When God speaks to us, we dare not criticize what he says. Our only recourse is to believe and to obey. Now, what of inerrancy? Well, the inerrancy of Scripture is certainly implied in what I have said already, if we are permitted to take "inerrancy" in its normal, dictionary meaning. "Inerrant" simply means "without error," or "true" in the sense that we normally speak of true sentences, true doctrines, true accounts, true principles. Were God to speak to us in person, "directly," none of us would dare to charge him with error. Errors arise from ignorance or deceit; and our God is neither ignorant, nor is he a deceiver. Similarly, we dare not charge his written Word with error.
This is not a mere "modern" position...it is the position of Scripture itself. Augustine in the fifth century declared, "None of these (scriptural) authors has erred in any respect of writing." Shall we speak today of biblical "inerrancy?" The term does, to be sure, produce confusion in some circles. Some theologians have gone far astray from the dictionary meaning of "inerrant." James Orr, for example, defined "inerrant" as "hard and fast literality in minute matters of historical, geographical, and scientific detail." Well, if "inerrancy" requires literalism, then we should renounce inerrancy; for the Bible is not always to be interpreted literally. Certainly there are important questions of Bible interpretation that one bypasses if he accepts biblical inerrancy in this sense.
But we should remember that Orr's use of the term, and the similar uses of contemporary theologians, are distortions of its meaning. Perhaps those distortions have become so frequent today as to inhibit the usefulness of the term. For the time being, however, I would like to keep the term, and explain to people who question me that I am not using it in Orr's sense, but rather to confess the historic faith of the church.
From an article published in 2002. Read the whole thing here.
2 comments:
That's a great find. I keep bumping into people who say they wish they could speak positively of the truthfulness of Scripture, rather than negatively of its inerrancy. Maybe that's the real rethink we should be having at the moment about the vocab we use of Scripture - it is truth. Can't we call an ecumenical council and get this changed? Oh, now I remember - the Westminster Confession actually speaks about 'infallible [=unerring] truth'. Clever guys, those Westminster divines.
Prof. Frame quotes James Orr as defining "inerrancy as "hard and fast literality in minute matters of historical, geographical, and scientific detail." What I personally do not understand, really, is the objection to Orr's definition by Prof. Frame. I suppose this is because Prof. Frame did not specifically mention the autographa or apographa as the context.
Actually, I would subscribe to the definition of "inerrancy" as a "hard and fast literality in minute matters of historical, geographical, and scientific detail". Autographic inerrancy is explicit; apographic inerrancy is implicit.

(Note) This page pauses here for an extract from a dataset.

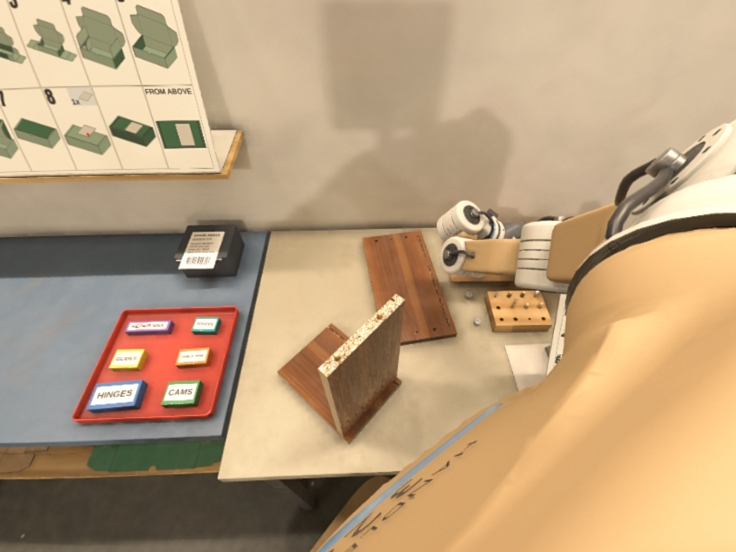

Apographic inerrancy is limited to the ORIGINAL languages of Hebrew and Greek. Thus, it does NOT apply to the KJV. It only applies to the underlying texts, i.e. "Textus Receptus", an off-shoot of the "Majority" or "Byzantine-type Text". Hence, the inerrancy is defined in terms of linguistic continuity, of the extant (i.e. existing) manuscripts.
The divine properties of "inerrancy", "self-sufficiency", etc, are "extended" in the time and space "continuum" include the apographa. Under this model, the apographa is *self-correcting*. For example, scribal errors in one manuscript can be easily corrected by other manuscripts. So, the process of "textual criticism" is limited to PRESERVATION of the Word of God in the apographa, rather than RECONSTRUCTION of the autographa. Textual criticism serves ecclesiastical traditionalism, not vice versa.

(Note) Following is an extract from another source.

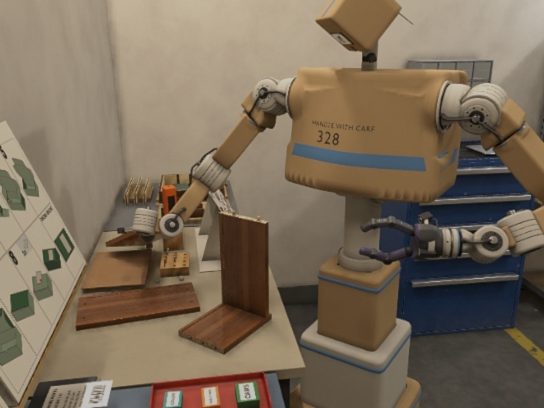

So, the "inerrancy" (and by presupposition, inspiration) of the apographic TEXTS is derived from the "inerrancy" (and by presupposition, inspiration) of autographic TEXT. The multiplication of the autographic text makes it possible for the providential preservation of the Word of God in the apographic texts.

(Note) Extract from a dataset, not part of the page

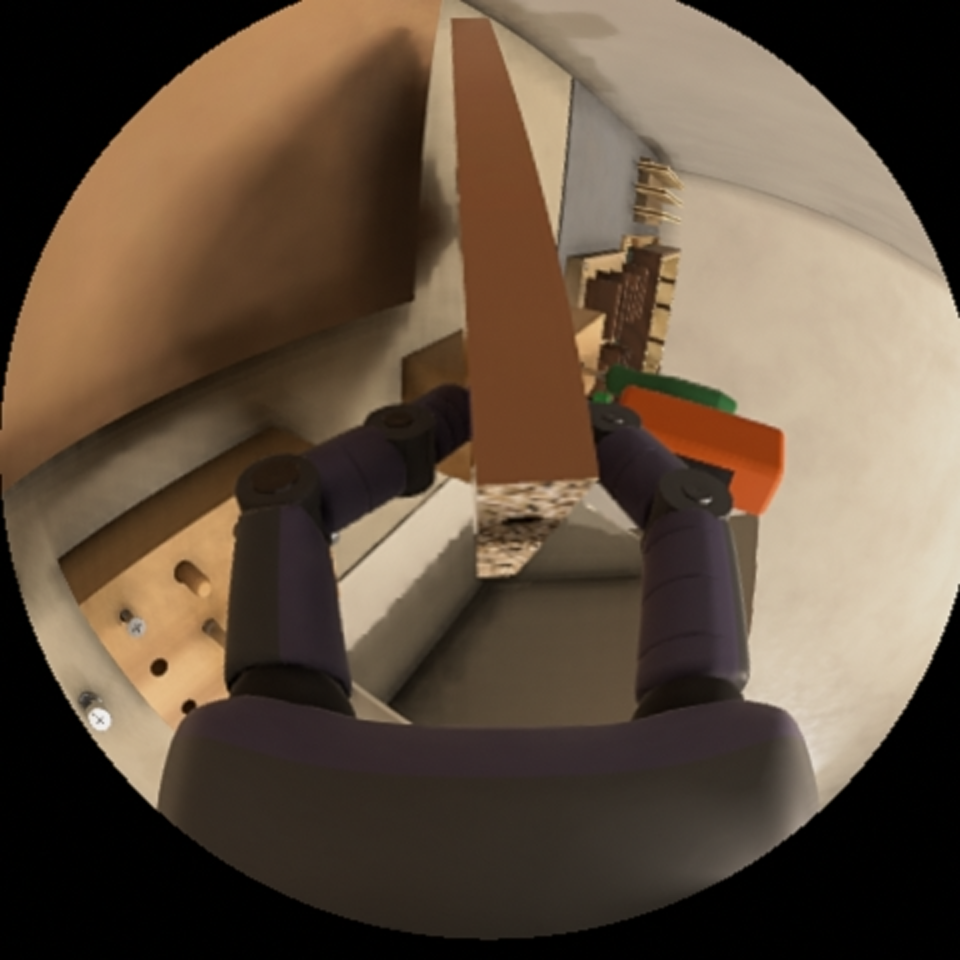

Hence, the "inerrancy" of the *apographic* texts is "implicit", i.e. implied in the PROCESS of providential preservation itself.
In other words, whilst "technical" inerrancy is not specifically *guaranteed* in the transmission of the apographic texts *per se*, "factual" inerrancy is kept intact and inviolate. The distinction between the two aspects is the difference between copyist error in words and numbers (*affirmative*) and copyist error in proposition (*negative*).
Thus, whilst ultimately *absolute* inerrancy is to be attributed only to the autographa, *relative* inerrancy applies to the apographa. So, yes I would assent to Prof. Frame's view if that is the meaning. However, if Prof. Frame is referring relative inerrancy to the *autographa*, I would disagree. I agree that "inerrancy" abd "infallibility" need not be conflated. They are distinguishable and that it is better to use the term, "infallibility" in keeping with tradition. But BOTH inerrancy and infallibility possess the same equal ultimacy and absoluteness as grounded in DIVINE inspiration.